Can’t you be a little kinder? I told you, I’ve never done anything like this before.
You want a commendation? he said. A Congressional Medal of Honor? He cleared his throat, looked at her with an odd and exacting impatience. Everybody has to have a first time, he said. Even I did once. I got through it. You’ll get through it too. But you have to close your eyes and jump. Move it over here now.
This isn’t the way I thought it would be, she said.
How did you think it would be? Flowers and wine? Tchaikovsky on the turntable? White Russians with straws? This is the setup, he said, this is what a nooner feels like. You don’t hang out in bars midday if you’re not looking for a nooner.
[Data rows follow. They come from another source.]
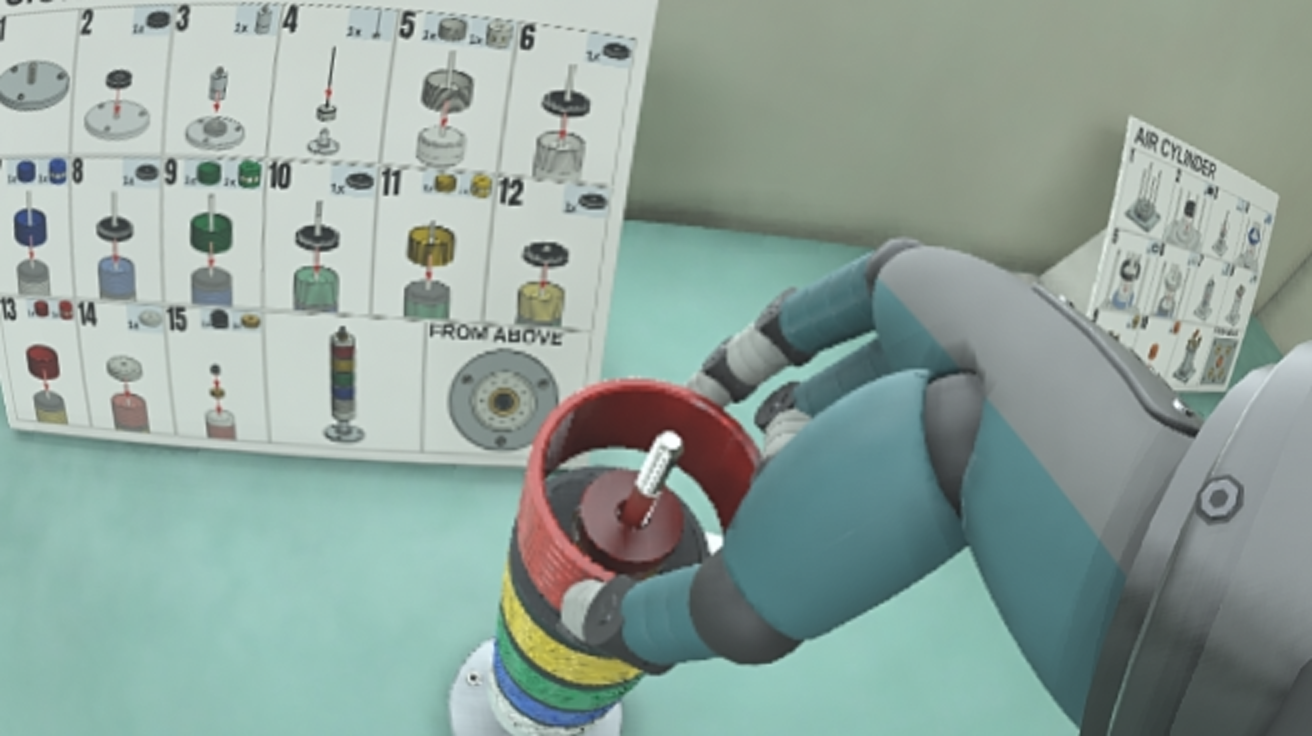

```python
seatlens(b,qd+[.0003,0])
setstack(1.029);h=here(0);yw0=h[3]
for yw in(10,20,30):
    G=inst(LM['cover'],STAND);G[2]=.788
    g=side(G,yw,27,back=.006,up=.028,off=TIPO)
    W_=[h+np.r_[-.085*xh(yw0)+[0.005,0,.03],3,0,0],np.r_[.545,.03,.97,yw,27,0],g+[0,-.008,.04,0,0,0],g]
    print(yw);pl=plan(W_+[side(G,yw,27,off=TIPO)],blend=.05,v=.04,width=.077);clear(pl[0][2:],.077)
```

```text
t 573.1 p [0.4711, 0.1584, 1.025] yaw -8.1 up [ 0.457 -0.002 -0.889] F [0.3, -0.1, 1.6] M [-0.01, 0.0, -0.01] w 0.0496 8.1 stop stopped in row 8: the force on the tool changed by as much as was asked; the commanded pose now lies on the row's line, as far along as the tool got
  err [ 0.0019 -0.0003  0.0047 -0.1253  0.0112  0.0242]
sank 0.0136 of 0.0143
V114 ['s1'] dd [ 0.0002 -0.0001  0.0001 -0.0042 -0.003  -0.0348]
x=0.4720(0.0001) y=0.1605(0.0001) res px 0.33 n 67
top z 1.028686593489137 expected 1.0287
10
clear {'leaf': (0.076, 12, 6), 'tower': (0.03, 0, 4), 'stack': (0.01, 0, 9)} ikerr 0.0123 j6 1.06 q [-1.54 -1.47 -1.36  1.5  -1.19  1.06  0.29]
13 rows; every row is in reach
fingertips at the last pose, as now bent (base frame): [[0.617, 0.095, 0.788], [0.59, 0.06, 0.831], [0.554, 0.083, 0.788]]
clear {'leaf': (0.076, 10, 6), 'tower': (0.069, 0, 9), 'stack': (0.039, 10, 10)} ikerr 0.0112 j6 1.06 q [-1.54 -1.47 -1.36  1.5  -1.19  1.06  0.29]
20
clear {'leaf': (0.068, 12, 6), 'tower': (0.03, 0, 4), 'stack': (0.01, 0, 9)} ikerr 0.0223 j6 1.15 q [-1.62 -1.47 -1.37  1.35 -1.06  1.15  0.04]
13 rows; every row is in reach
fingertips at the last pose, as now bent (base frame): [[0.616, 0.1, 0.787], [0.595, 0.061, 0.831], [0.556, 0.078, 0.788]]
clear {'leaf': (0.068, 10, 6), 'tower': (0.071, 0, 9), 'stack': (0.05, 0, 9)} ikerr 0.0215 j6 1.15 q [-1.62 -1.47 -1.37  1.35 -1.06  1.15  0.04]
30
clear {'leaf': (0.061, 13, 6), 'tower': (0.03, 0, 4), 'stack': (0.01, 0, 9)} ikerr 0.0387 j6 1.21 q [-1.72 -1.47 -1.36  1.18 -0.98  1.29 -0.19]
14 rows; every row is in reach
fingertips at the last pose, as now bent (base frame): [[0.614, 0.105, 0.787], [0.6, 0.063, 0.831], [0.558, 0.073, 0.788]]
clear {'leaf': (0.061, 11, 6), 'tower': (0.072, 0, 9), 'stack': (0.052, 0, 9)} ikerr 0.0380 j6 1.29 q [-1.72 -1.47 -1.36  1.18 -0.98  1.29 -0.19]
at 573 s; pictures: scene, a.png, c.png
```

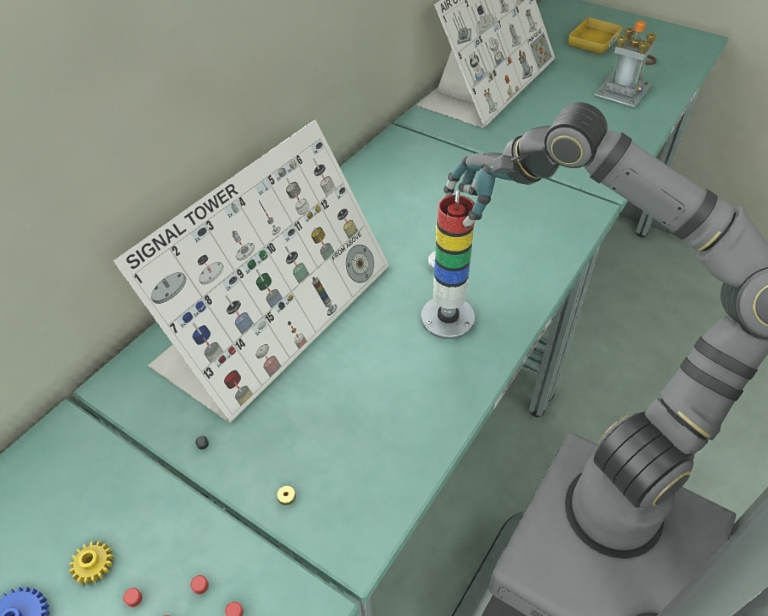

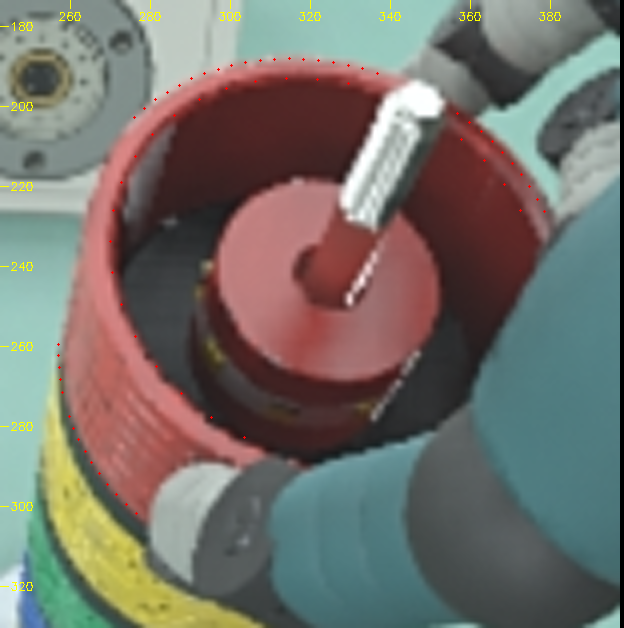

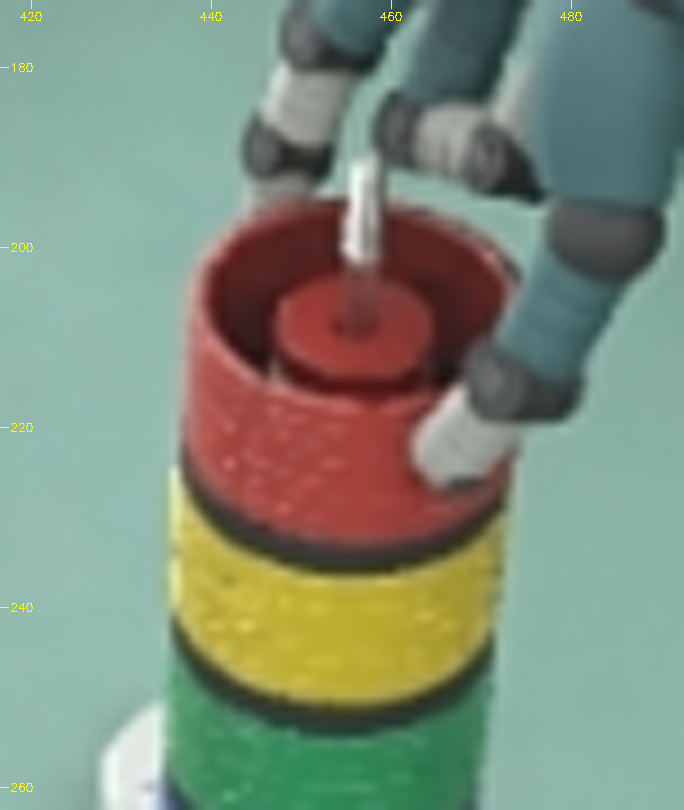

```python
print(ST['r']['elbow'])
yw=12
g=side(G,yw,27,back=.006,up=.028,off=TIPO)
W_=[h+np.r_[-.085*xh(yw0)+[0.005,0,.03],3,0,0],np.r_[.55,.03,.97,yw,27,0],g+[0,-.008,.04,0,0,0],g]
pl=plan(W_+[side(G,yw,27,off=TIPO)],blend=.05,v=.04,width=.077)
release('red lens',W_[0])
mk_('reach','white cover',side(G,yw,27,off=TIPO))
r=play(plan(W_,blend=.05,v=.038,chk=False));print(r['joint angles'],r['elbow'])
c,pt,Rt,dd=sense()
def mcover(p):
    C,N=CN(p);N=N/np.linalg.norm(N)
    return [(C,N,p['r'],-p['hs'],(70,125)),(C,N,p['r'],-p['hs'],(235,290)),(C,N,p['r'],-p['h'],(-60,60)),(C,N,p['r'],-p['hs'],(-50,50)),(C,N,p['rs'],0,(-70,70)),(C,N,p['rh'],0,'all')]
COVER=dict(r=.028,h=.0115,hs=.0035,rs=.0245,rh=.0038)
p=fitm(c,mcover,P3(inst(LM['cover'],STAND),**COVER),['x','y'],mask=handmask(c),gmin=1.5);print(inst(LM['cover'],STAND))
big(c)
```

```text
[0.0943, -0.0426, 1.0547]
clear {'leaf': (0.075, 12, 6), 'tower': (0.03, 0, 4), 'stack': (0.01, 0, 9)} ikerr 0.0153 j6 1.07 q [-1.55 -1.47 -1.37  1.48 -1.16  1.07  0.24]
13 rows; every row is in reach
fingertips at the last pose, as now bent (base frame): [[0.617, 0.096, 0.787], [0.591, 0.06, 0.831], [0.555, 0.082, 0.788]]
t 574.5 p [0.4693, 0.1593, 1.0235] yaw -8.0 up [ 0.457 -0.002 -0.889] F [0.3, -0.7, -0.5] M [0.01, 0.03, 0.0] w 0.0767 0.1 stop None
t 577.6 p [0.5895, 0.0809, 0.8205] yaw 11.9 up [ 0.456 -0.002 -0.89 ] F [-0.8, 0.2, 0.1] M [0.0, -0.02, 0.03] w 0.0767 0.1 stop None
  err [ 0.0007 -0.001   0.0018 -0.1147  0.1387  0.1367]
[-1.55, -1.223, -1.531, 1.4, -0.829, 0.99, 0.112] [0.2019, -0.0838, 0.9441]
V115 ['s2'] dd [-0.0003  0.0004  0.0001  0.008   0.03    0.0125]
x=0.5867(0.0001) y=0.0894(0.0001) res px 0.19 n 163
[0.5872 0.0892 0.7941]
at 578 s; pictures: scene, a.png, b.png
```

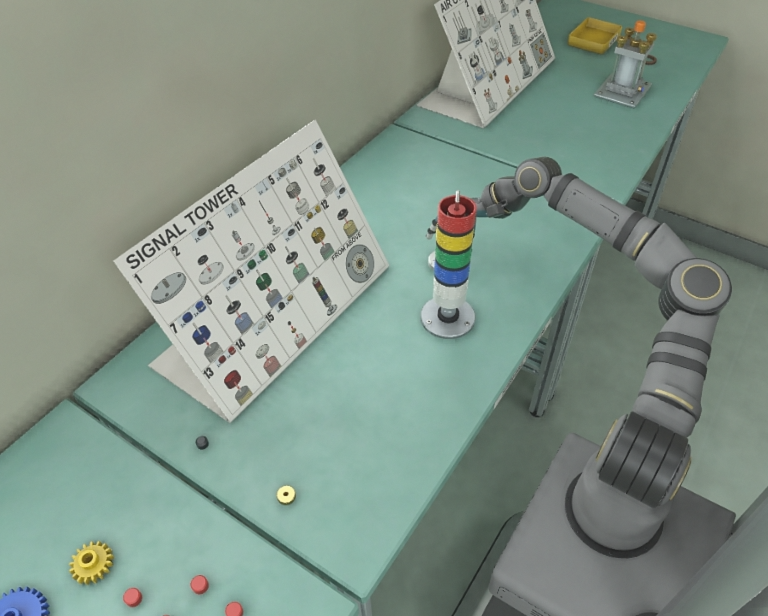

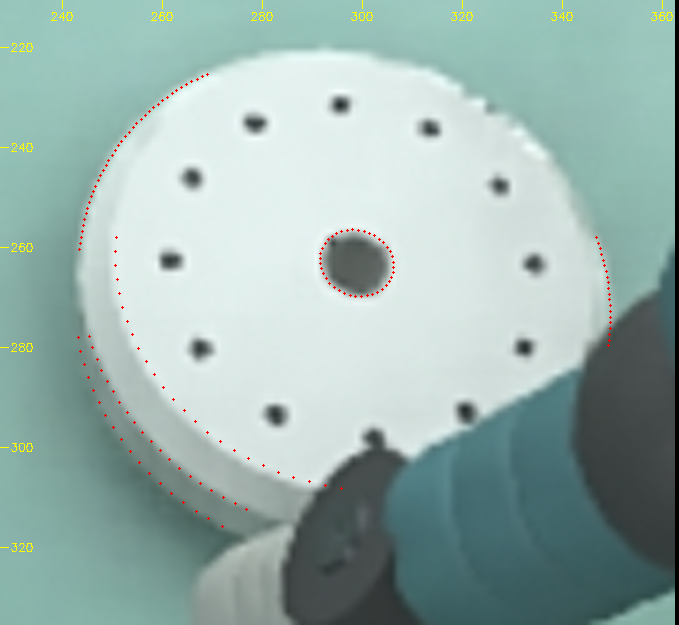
She looked at him, almost as if for the first time, noting the age spots on his arms, the fine, dense wrinkling around the eyes, which she had not noticed in the bar. Could she back out now? No, she thought, she couldn’t. This was not the way it was done. That was all behind her now. I’m on the forty-eighth floor and that’s all there is to it and no one in the world except this man knows I’m here. Not the kids, not Harry, not the cops. Okay, she said, I’m coming. She went toward him, trying to make her stockings glide, trying to move the way they moved in this kind of scene on Dallas. Maybe she could break him on the anvil of desire. Maybe she could quit him. Maybe—
There was a pounding on the door. Open up, someone in the hall said, open it! Open it now! The voice was huge, insistent. For God’s sake, she said, who is that?
He was trembling. I don’t know, he said, what have you put us into? Detectives? Photographers? You got me into this, bitch. He backed away from her. His lips moved but there was no sound.
The noises in the hall were enormous, like nothing she had ever heard. The hammering was regular, once every three or four seconds now, an avid panting just beyond earshot. Like fucking, that’s how it sounded. Last chance, the voice said, you open that goddamned door or we break it down.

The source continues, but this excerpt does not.